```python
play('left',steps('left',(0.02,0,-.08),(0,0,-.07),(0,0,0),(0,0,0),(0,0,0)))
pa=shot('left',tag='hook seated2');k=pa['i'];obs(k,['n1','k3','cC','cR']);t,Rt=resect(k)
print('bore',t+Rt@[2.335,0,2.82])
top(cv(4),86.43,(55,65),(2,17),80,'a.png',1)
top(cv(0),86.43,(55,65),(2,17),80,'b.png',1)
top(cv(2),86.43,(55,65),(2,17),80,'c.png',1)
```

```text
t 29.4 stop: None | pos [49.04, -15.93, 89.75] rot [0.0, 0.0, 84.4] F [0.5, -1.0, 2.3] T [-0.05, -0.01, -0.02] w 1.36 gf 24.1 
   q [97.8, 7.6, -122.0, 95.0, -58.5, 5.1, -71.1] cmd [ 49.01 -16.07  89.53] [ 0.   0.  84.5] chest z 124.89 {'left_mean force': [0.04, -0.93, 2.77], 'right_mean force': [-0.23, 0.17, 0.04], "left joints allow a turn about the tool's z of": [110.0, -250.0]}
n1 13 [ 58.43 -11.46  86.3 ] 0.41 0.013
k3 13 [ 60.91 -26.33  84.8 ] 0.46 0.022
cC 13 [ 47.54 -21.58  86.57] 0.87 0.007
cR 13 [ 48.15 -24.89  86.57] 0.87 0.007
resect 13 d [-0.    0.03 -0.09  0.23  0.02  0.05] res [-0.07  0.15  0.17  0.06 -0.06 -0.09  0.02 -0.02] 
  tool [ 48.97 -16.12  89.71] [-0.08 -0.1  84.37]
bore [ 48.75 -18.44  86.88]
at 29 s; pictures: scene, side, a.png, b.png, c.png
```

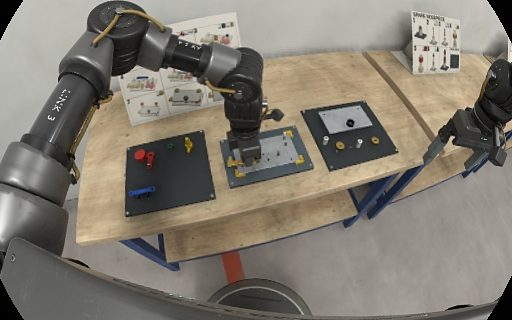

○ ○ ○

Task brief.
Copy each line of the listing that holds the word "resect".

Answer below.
pa=shot('left',tag='hook seated2');k=pa['i'];obs(k,['n1','k3','cC','cR']);t,Rt=resect(k)
resect 13 d [-0.    0.03 -0.09  0.23  0.02  0.05] res [-0.07  0.15  0.17  0.06 -0.06 -0.09  0.02 -0.02] 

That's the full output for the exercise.